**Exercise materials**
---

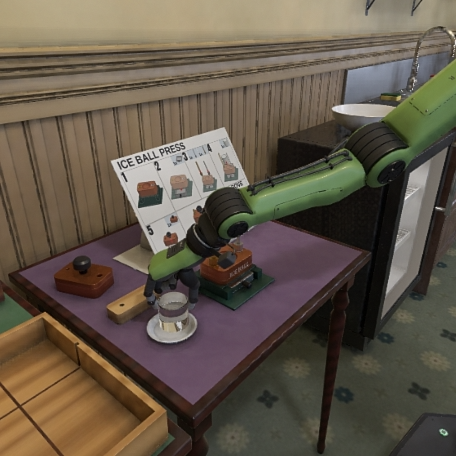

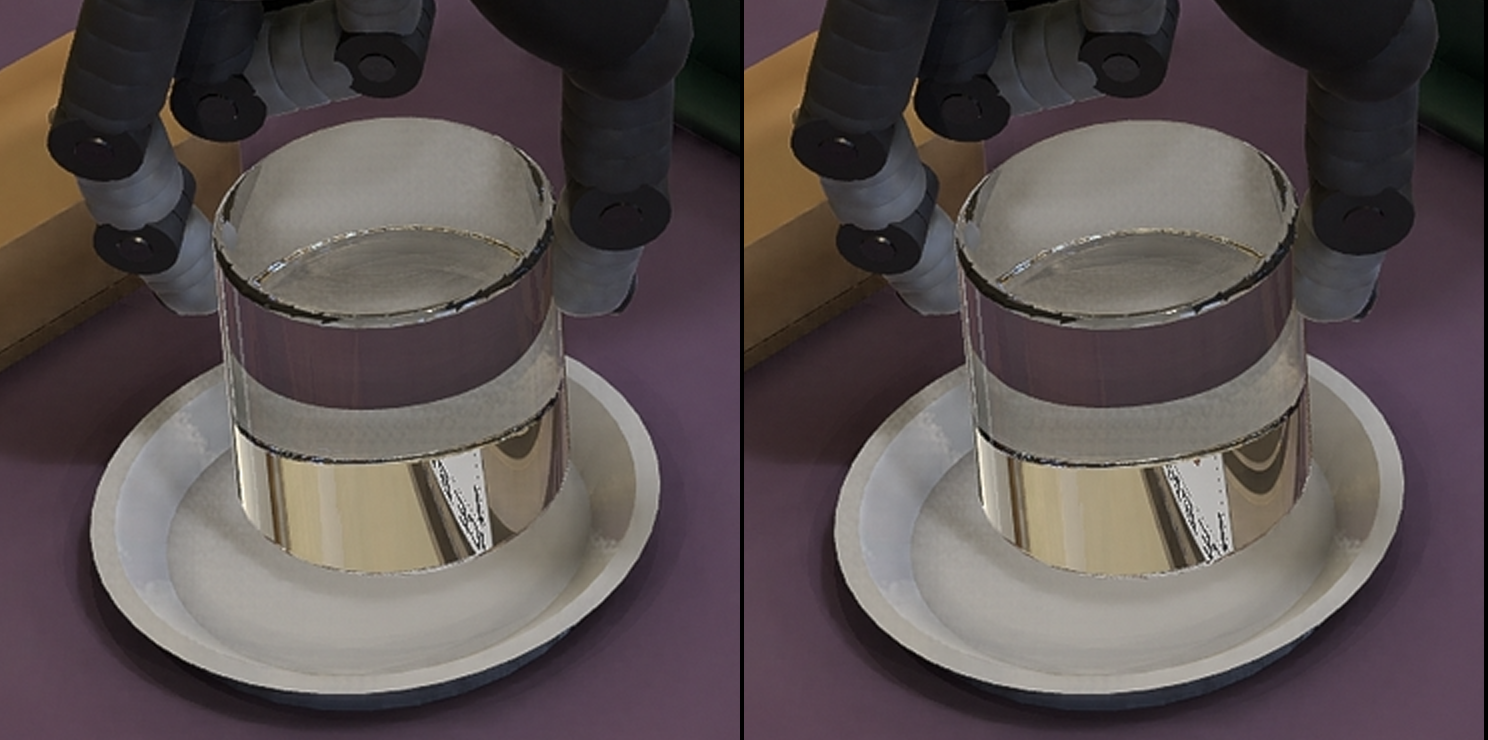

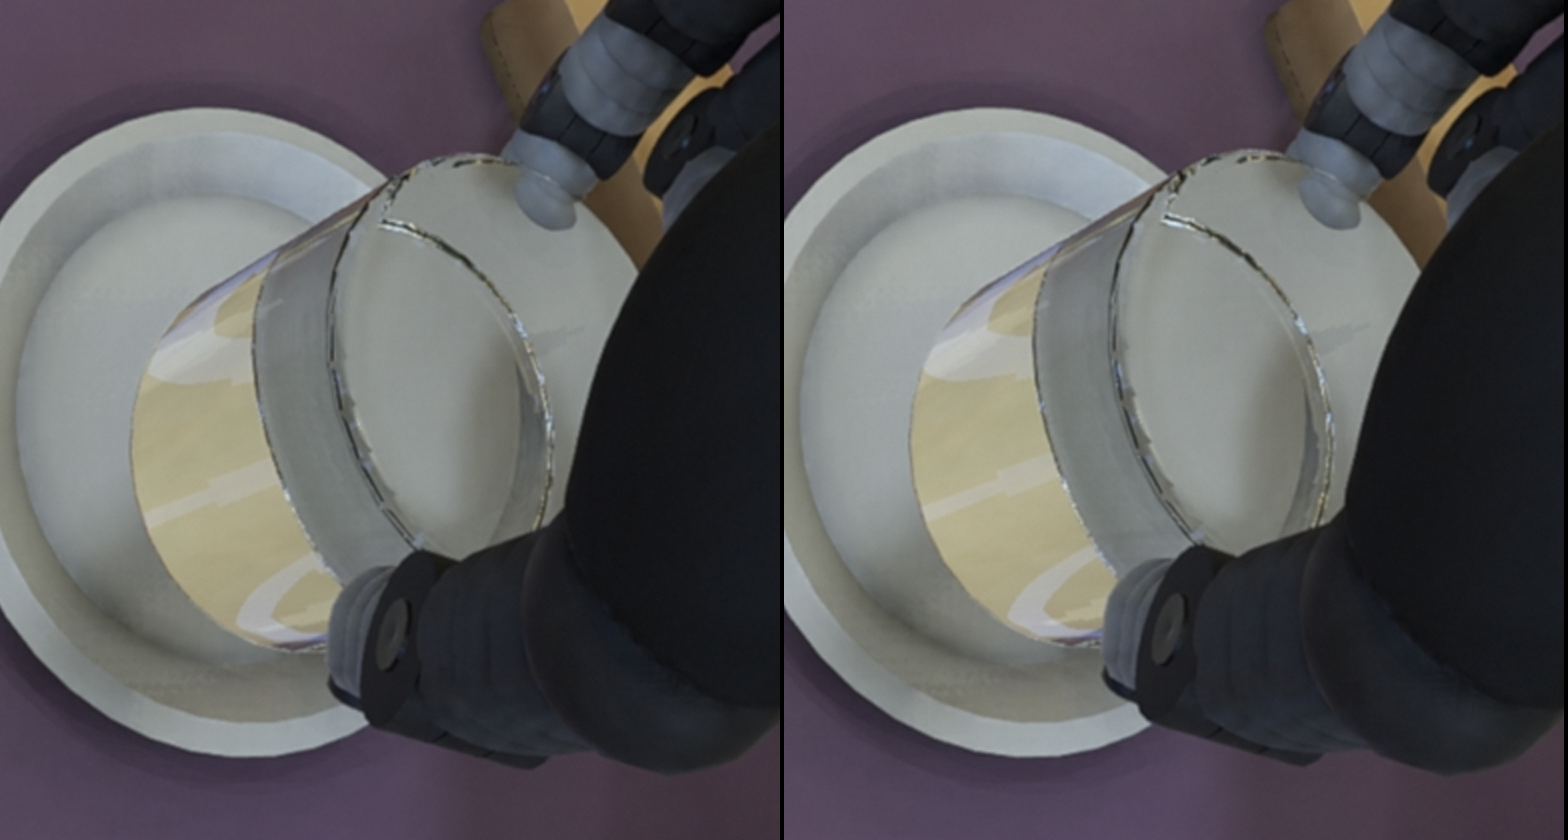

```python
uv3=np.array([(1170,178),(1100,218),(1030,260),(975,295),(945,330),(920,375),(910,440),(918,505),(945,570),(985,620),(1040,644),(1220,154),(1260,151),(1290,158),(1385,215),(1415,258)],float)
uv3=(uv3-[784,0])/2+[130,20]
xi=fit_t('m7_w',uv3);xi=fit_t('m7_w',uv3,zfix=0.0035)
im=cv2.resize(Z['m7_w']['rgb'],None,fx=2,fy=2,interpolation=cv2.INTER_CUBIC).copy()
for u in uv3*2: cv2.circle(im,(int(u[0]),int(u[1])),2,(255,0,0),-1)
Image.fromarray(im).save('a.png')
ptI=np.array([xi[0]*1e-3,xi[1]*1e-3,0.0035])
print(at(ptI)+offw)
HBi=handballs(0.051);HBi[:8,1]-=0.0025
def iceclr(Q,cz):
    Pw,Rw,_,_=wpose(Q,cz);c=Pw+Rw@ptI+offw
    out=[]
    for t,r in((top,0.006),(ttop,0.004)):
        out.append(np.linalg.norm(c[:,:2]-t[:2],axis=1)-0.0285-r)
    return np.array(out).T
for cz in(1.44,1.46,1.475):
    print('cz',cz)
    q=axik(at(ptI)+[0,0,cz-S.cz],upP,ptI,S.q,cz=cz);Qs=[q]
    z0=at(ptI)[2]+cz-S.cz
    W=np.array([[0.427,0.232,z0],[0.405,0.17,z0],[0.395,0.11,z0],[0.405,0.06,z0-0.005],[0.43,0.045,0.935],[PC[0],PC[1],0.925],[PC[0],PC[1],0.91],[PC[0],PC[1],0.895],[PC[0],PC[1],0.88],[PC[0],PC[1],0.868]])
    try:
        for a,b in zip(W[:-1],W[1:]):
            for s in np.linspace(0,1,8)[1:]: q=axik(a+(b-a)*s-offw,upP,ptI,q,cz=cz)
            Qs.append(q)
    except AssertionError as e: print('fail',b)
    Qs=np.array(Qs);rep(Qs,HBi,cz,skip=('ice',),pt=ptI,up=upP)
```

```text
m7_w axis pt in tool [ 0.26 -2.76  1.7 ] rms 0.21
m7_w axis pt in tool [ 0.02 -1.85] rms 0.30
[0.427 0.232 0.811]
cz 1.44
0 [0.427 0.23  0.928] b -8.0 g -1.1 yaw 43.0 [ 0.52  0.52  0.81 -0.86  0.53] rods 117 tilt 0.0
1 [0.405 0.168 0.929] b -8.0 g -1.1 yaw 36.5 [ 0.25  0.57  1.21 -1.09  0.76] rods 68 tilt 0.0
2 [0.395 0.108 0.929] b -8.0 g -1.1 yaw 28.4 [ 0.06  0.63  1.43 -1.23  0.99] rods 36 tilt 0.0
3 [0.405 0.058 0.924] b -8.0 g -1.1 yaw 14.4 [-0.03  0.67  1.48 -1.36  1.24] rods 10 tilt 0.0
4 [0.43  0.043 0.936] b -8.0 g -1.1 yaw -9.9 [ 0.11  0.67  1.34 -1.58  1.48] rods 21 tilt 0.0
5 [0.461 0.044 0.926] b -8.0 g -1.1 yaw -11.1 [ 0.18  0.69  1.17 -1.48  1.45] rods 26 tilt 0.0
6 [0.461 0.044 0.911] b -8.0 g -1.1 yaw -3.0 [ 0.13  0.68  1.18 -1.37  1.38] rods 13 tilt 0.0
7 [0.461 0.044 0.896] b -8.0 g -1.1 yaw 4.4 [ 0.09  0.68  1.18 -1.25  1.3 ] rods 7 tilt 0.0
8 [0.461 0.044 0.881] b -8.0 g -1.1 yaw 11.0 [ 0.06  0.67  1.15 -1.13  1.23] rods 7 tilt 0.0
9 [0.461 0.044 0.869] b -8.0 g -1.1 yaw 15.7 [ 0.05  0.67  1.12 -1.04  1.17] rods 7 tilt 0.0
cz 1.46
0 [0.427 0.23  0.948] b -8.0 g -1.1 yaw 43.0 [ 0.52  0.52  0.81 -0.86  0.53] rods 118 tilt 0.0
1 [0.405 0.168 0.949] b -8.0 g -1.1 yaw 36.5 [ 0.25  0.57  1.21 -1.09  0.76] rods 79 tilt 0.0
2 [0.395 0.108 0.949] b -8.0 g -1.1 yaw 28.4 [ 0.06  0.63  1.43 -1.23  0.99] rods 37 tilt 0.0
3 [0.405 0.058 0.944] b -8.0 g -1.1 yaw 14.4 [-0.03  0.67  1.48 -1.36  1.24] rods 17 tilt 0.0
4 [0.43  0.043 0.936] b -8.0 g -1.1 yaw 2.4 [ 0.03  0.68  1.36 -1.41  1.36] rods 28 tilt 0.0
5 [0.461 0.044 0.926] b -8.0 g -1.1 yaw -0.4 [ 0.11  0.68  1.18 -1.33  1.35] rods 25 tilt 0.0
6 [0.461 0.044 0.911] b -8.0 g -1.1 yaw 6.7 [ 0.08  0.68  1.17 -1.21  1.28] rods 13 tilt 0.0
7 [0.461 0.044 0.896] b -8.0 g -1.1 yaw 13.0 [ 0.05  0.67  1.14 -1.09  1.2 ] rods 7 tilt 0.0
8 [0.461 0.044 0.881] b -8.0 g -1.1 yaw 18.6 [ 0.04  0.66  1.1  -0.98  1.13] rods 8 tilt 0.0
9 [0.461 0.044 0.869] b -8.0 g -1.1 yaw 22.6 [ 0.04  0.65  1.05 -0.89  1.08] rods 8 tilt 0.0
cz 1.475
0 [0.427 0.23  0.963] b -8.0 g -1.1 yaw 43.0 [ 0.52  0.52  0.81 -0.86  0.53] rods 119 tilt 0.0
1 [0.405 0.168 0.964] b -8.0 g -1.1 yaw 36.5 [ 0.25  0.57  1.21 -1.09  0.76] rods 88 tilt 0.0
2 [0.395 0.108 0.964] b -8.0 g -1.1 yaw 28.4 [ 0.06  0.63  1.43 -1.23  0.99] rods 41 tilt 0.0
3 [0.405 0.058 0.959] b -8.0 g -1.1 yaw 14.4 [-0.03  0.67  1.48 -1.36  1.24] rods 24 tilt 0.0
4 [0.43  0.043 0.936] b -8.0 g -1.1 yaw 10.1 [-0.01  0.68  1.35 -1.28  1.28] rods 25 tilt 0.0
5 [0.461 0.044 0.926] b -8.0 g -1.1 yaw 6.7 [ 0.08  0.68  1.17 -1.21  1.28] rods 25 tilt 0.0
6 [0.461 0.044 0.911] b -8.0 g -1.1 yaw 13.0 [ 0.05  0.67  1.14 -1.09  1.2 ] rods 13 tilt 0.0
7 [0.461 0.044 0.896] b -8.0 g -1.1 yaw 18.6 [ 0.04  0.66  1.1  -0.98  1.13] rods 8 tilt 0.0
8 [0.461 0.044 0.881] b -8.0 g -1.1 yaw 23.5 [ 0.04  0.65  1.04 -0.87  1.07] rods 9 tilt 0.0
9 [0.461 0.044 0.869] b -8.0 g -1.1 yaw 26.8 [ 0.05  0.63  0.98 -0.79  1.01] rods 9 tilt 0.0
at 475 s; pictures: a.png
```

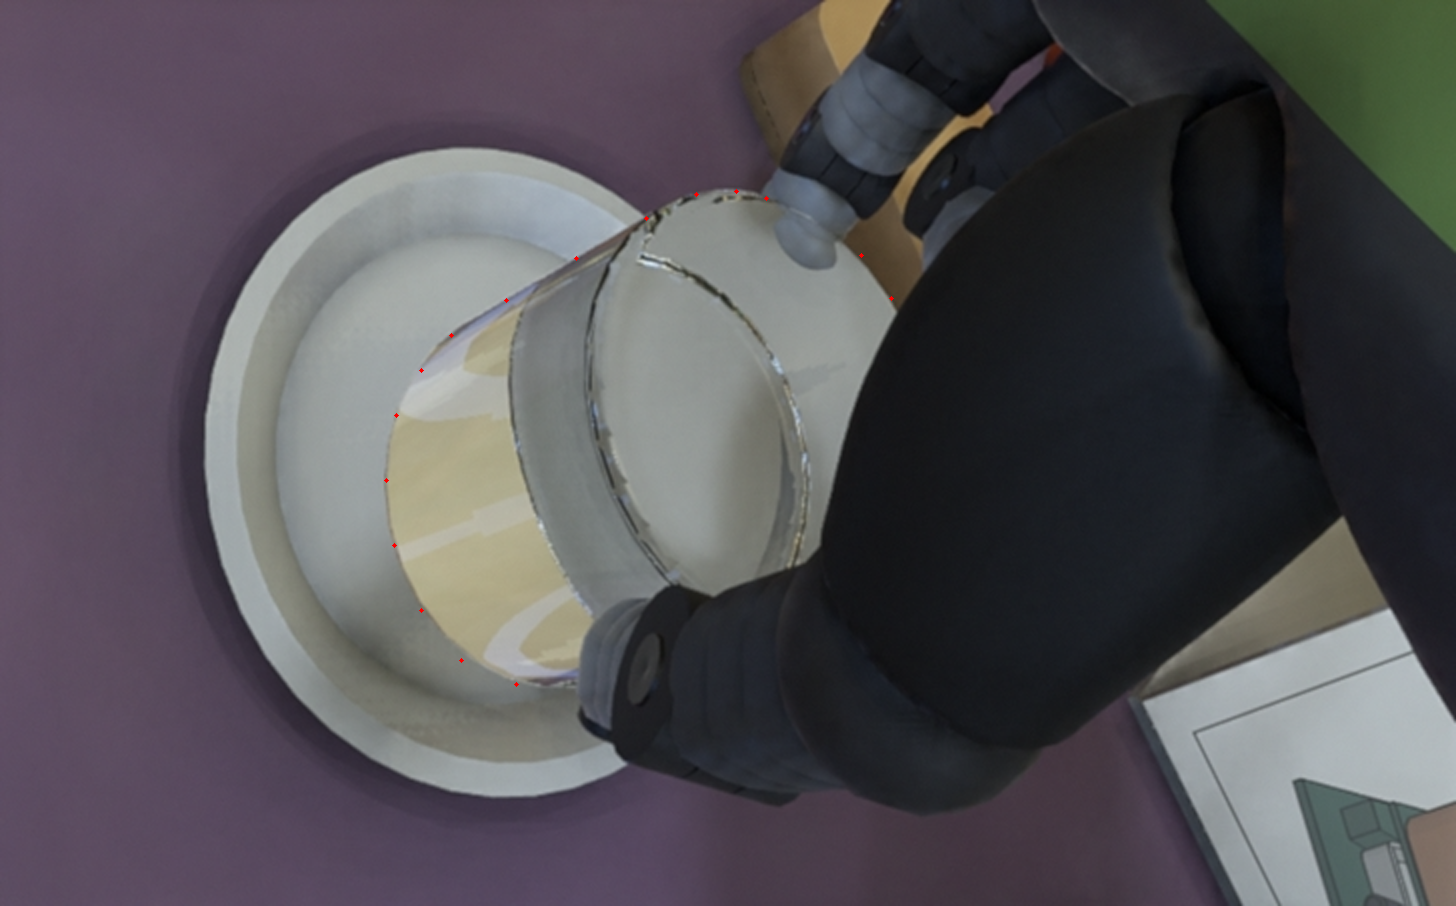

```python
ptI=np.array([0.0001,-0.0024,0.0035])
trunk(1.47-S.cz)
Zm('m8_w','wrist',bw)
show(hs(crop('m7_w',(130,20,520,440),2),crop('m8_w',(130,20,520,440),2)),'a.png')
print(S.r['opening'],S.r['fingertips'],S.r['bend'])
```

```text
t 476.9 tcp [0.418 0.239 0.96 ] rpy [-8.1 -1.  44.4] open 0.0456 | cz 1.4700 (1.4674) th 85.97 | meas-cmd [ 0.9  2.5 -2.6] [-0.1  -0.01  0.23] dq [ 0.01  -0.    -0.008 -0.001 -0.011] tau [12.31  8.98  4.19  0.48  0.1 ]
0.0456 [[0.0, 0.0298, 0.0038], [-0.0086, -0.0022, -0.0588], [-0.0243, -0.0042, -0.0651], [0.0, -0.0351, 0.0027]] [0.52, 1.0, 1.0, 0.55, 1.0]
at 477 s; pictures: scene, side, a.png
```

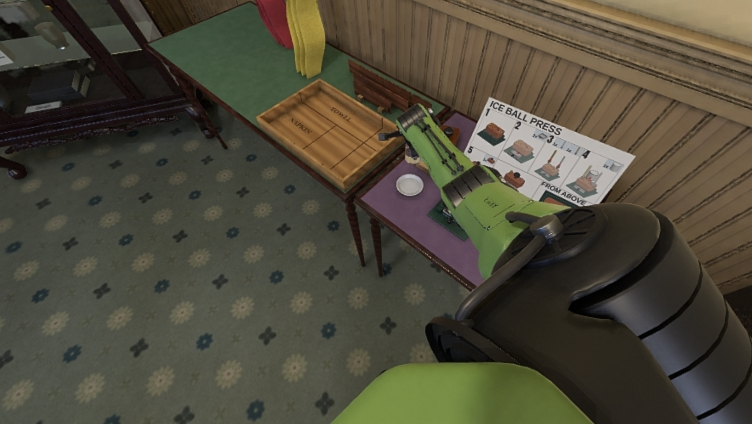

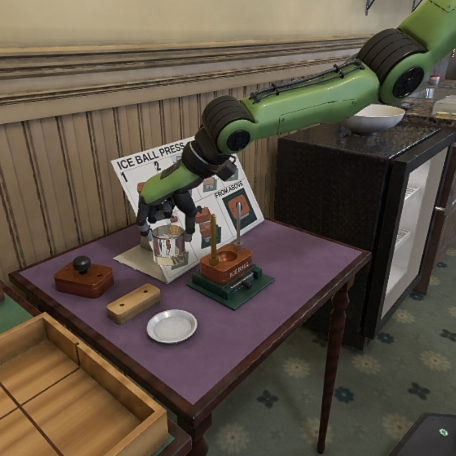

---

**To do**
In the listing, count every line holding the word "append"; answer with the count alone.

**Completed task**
2